Growing up in Scottsdale, Arizona, Steven Spielberg never thought he would eventually become old Hollywood. He was busy teaching himself how to make spaceships fly, and later sneaking into the Universal Studios lot in Hollywood, hoping to be the new guy in town. If you’ve seen any of his early films, you understand why he’s made it. Unlike your neighbor and his backyard videos, Spielberg’s adolescent films have elaborate locations, props, and believable performances.

It is no longer any surprise when Spielberg resurrects dinosaurs or raises alien tripods out of the ground to vaporize humans. That’s what he does best. But everyone’s been waiting for another Indiana Jones, the old-school adventure with real action and few special effects. Even the director didn’t realize how much he’d missed it until it came time to wrap Indiana Jones and the Kingdom of the Crystal Skull.

“The last day of shooting was awful because I didn’t want it to end,” says Spielberg. “Harrison [Ford] didn’t want it to end, Karen [Allen]; none of us wanted it to end. It was one of the best experiences I’ve ever had.”

Set in the 1950s to account for the 20-year gap between sequels, Spielberg promised that Indy IV would still feel like the original trilogy. He shot epic action using as few digital effects as possible. The only modern advance he used was pre-visualization, a new program that lets directors edit animated sequences before they film. This way they can plan their filming needs more carefully.

“I get to make the movie before I actually make the movie,” explains Spielberg. “The only bad thing about that is it takes about 25% of the spontaneity out of making on-set discoveries because you fall in love with the pre-vis and you don’t give your imagination a chance to fly so much when you’re on the set. I had to fight that urge to stick with pre-vis by throwing out a lot of pre-vis if I thought I had a better idea the day I was shooting the actors.”

New Hollywood still honors Spielberg’s achievements. This past February, the Visual Effects Society gave him a Lifetime Achievement Award for making films that push the boundaries of technology. The young men (it’s still a predominantly male business) responsible for creating Transformers and squid-faced Davy Jones look up to Spielberg’s body of work.

This group of computer artists probably only dressed up in tuxedos this one night of the year, while Spielberg attends many Hollywood galas. He feels most at home among the techies, though.

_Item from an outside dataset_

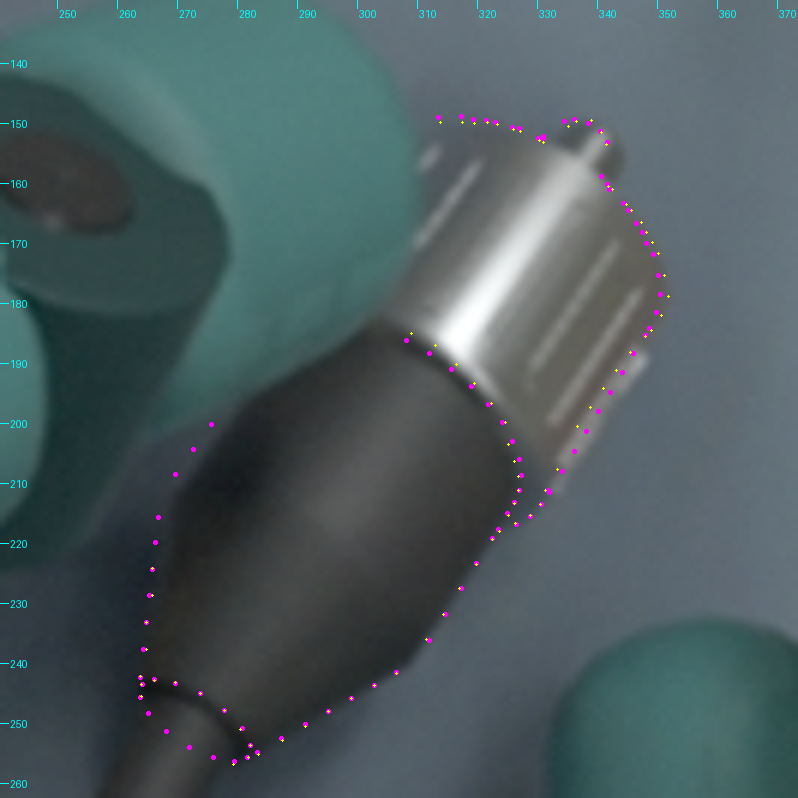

Most of these artists taught themselves their craft, much like young Spielberg did one Saturday afternoon in his bedroom.

“I wanted to do a movie about UFOs,” Spielberg recalled. “I remember grabbing this black poster board and taking a pin and just stabbing thousands of holes in this black poster board all day long. I took a little 8mm movie camera and I shot the poster board. I took the camera, rewound the film, and hung this little plastic spaceship from two strings that I painted black so they didn’t show up.”

The 13-year-old Spielberg waited two and a half weeks to see his footage developed. Now he can program it in the computer before he even hires the actors. In any era, filmmaking is not about the nuts and bolts to Spielberg. Old or new, dreaming will always be the key.

“The most important thing is the story and the performances that tell that story,” says Spielberg. “The visual effects basically just allow you to tell your story on a stage that isn’t practical to do in reality today. Special effects should be a way to help the story be told, but it shouldn’t be the end-all of storytelling. It should be the is-all, but not the end-all.”

Colleagues like James Cameron are shooting their new movies in 3D with high-tech digital cameras, omitting film entirely. For the duration of his career, Spielberg insists on old school technique. “I’m a film guy,” he says. “I shoot my movies on film but the industry is tipping towards digital conversion.”

Spielberg looks ahead to new technologies that can bring even greater dreams into reality. “I think we’re all heading inexorably towards three-dimensional reality movies,” he says. “There’s going to be more 3D coming at us than the inventors of 3D in the 1950s ever imagined.